Dr. Brian Hutchison on the municipal benefits of pharmacare

September 1, 2015

Originally published in The Hamilton Spectator

During my 30 years as a family physician practicing in downtown Hamilton, many of my patients struggled with the cost of prescription drugs. I frequently found myself begging drug company representatives for "samples" to give to patients with inadequate or no drug coverage.

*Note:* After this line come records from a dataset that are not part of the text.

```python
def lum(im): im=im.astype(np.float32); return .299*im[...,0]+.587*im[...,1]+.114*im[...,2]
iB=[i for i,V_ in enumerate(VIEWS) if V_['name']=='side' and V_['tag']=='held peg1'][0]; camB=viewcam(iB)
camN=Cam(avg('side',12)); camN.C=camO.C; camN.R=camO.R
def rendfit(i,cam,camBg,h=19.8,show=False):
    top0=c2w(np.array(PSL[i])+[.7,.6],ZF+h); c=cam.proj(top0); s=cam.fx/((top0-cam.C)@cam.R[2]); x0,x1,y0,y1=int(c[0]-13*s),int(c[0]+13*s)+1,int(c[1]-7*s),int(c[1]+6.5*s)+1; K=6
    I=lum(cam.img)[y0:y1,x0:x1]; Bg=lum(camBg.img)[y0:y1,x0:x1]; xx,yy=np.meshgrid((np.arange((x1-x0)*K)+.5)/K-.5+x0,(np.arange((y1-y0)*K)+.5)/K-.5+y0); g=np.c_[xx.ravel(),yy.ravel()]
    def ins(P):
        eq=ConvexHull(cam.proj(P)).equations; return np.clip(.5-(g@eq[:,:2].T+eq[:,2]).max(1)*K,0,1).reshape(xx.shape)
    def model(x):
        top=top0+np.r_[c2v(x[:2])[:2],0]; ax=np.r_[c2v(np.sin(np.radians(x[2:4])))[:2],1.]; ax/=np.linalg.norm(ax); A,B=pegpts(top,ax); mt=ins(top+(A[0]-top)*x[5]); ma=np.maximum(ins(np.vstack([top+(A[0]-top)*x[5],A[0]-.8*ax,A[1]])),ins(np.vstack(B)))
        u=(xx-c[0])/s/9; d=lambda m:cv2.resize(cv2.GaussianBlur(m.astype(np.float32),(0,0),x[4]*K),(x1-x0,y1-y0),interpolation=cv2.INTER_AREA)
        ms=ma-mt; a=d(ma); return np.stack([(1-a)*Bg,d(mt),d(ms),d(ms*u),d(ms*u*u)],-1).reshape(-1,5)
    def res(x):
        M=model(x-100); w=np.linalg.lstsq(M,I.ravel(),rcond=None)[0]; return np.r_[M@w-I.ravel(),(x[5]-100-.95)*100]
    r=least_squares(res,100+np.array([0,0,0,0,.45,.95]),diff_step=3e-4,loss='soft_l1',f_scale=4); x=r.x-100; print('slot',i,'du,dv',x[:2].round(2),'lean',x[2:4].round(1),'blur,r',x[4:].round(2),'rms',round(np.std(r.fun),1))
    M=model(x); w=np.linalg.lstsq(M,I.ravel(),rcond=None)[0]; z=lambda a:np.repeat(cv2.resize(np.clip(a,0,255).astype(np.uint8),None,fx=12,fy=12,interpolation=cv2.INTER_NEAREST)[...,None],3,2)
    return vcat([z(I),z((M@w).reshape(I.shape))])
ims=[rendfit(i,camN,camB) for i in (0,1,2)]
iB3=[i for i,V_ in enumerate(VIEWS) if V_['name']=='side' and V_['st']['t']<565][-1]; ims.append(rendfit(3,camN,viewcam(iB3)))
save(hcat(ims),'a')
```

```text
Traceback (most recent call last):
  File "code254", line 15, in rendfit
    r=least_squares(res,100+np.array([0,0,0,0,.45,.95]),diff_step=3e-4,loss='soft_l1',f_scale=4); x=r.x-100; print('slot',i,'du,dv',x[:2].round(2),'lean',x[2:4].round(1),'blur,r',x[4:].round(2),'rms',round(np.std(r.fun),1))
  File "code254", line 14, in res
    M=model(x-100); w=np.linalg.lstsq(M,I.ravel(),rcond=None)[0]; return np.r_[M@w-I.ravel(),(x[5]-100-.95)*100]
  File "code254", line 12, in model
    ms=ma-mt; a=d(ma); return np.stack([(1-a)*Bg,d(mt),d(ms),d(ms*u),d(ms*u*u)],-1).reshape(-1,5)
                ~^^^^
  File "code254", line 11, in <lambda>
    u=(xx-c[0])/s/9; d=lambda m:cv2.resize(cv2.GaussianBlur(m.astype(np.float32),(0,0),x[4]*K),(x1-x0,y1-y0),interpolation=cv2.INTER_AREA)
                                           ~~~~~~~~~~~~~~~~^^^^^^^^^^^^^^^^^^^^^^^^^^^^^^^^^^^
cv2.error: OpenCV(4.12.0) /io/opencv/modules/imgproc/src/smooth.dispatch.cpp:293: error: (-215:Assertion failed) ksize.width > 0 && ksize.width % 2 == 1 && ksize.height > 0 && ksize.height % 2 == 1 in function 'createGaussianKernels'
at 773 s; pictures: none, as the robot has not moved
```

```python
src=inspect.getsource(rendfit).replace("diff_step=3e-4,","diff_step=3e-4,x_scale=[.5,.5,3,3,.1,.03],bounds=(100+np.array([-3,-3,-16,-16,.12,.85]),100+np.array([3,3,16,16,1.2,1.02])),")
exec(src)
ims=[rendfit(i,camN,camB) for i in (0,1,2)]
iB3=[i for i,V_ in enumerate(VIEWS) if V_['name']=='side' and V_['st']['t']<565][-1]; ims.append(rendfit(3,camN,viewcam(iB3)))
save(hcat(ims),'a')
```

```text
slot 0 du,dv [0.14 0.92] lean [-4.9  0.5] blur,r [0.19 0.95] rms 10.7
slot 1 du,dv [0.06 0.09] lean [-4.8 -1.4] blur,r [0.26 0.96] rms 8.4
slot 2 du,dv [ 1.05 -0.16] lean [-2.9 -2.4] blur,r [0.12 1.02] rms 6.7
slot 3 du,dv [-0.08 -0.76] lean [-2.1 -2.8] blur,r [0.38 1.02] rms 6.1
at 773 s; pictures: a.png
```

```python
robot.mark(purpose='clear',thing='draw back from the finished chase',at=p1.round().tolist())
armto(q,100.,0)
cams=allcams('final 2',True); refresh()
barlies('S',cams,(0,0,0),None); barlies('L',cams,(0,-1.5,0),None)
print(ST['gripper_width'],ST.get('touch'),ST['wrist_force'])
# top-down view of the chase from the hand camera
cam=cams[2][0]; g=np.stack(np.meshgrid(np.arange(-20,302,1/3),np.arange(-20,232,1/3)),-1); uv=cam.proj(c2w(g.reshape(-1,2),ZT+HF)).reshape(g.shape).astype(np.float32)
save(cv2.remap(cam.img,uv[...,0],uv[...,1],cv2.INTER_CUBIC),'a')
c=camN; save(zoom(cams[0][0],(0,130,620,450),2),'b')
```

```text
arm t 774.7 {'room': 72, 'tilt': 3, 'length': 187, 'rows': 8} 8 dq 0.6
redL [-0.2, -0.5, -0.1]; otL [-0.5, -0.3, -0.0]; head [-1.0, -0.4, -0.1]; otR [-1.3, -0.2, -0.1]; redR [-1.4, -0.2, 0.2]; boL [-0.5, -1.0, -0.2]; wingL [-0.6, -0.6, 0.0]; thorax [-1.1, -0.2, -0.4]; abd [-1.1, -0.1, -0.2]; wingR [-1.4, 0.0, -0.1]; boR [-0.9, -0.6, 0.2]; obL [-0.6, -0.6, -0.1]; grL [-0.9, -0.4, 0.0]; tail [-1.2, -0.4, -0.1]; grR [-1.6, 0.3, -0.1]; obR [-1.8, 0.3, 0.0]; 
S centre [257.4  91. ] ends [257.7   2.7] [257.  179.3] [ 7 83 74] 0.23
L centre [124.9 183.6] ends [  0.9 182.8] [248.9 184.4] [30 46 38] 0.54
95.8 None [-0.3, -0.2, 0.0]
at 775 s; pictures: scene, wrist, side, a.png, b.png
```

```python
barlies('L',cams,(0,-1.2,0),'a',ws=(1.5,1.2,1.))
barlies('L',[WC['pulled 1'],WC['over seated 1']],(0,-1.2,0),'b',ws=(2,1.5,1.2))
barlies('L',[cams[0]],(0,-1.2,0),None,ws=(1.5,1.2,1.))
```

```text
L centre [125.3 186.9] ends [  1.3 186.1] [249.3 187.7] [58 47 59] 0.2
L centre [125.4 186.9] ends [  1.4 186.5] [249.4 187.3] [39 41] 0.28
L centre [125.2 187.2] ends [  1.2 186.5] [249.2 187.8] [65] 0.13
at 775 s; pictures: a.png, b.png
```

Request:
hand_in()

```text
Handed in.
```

Canadians spend more on prescription drugs than any of the 33 member countries of the Organization for Economic Cooperation and Development (OECD), except the United States. We're the only country with a universal health-care system that doesn't cover medications. In a recent Angus Reid Institute poll, one in four Canadians (23%) reported that in the last year they or someone in their household did not take their medication as prescribed because of cost. The numbers are higher for younger adults, lower income Canadians and those with no or limited drug coverage. An overwhelming majority (88%) agree that "Every Canadian — regardless of income — should have access to necessary prescription medication".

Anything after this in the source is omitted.